SPOKANE, Wash. – A Spokane couple is dedicating their lives to preserving the historic home once owned by Father’s Day founder Sonora Smart Dodd.
Sara and John Dodd built a house in the Perry District in 1913.
Dodd was the daughter of an American Civil War veteran raising his children on his own.
After hearing a Mother's Day Sermon at a Spokane church, Sonora thought fathers deserved celebrations too. She began a lifelong pursuit to get Father’s Day to be a national holiday.
“It took from 1910 until 1972 for it to be declared a perpetual holiday by President Richard Nixon,” said Jerry Numbers who owns the Dodd home now.
Dodd was honored at the 1974 World Expo. When she dies a few years later, so did the recognition of her achievements.
“The history had really been kind of lost. There were mixed stories, some of them with inaccuracies, so we did a lot of research,” said Numbers.
The Numbers began their research in 2003. They slowly pieced together the life of the woman behind Father’s Day.
With the help of Sonora's grand-daughter, the couple found her paintings, hand-crafed dolls, pottery and her poetry.
“Roses were the commemorative flower for Father's Day," said Beverlee Numbers of one of Dodd's paintings. "Red if your father was living, white if your father was deceased."

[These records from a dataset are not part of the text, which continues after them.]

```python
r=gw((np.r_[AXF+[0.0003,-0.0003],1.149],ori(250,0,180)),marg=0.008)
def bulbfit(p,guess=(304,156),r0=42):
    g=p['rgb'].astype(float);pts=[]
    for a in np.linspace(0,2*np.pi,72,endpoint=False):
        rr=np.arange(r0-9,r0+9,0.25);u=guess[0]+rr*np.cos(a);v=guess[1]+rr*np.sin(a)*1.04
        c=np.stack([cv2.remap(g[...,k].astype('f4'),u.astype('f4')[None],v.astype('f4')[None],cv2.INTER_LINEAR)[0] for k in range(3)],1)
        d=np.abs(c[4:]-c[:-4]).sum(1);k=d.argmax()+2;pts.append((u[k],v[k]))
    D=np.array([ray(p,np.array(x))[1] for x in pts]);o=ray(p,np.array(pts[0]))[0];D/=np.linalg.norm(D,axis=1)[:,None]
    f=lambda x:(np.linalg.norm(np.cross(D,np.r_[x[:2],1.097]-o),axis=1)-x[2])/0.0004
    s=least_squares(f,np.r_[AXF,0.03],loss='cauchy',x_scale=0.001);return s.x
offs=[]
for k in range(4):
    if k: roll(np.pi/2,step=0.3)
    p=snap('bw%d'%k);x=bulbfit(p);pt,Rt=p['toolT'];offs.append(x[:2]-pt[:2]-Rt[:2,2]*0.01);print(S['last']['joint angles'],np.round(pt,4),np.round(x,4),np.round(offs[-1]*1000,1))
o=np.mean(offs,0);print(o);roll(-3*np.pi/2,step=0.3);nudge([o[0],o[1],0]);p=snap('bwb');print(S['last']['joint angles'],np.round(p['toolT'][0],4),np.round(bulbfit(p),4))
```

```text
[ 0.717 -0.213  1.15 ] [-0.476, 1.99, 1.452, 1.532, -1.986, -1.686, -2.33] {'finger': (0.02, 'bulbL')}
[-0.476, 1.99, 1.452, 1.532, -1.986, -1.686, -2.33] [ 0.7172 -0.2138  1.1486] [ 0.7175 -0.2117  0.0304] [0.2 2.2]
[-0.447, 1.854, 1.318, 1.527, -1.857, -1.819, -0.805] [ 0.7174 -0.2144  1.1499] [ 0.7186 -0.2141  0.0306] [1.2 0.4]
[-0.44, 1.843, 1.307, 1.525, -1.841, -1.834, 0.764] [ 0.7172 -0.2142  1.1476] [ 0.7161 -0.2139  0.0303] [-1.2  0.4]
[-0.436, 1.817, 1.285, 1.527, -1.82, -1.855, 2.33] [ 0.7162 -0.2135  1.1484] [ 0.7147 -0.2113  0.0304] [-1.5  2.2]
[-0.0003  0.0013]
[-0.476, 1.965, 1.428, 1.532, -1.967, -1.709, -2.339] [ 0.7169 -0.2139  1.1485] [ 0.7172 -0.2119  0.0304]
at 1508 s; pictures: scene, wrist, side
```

A Ripley’s Believe It or Not ad from 1933 might prove Dodd was ahead of her time. It says, "Believe it or not, Father's Day was created by a woman."

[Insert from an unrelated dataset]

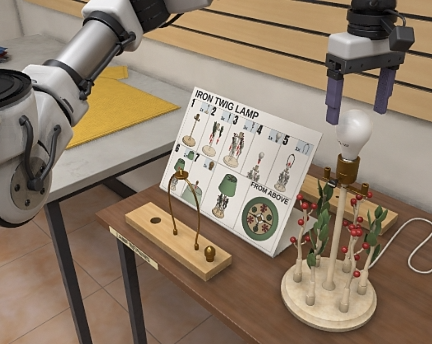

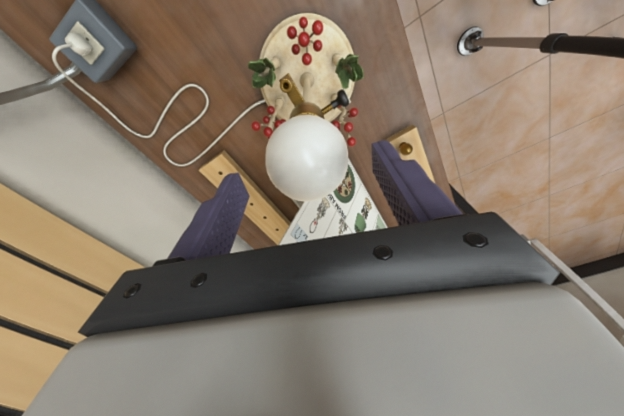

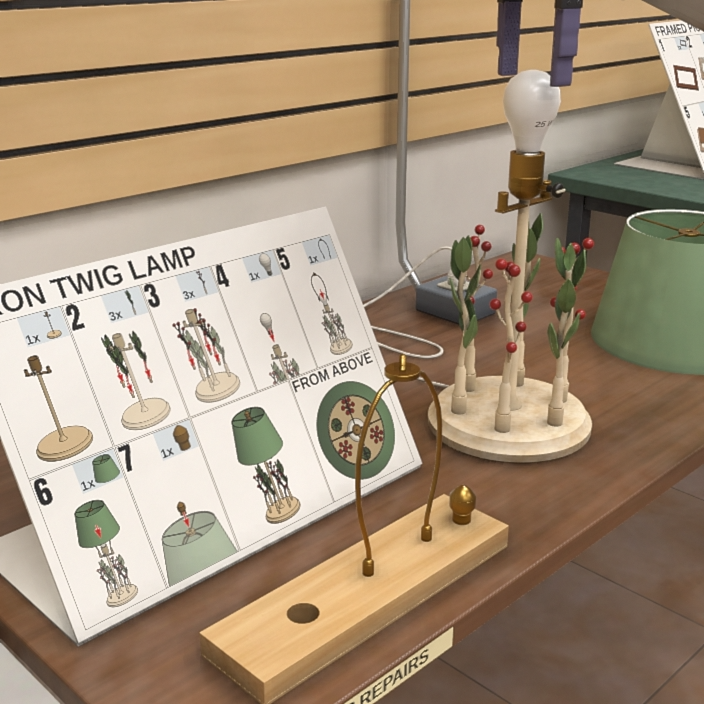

“As a woman, I would love to ask her, 'What lit a fire in your body that made you never give up? Because she didn't’t,” said Beverlee.
The couple doesn't offer formal tours of the house, but often shows the home to anyone who knocks at the door.
The Numbers met 35 living Dodd relatives at the 100th Anniversary of Father's Day they hosted at their home in Spokane in 2010.
The couple said they have been "honorarily adopted" by the Dodd family.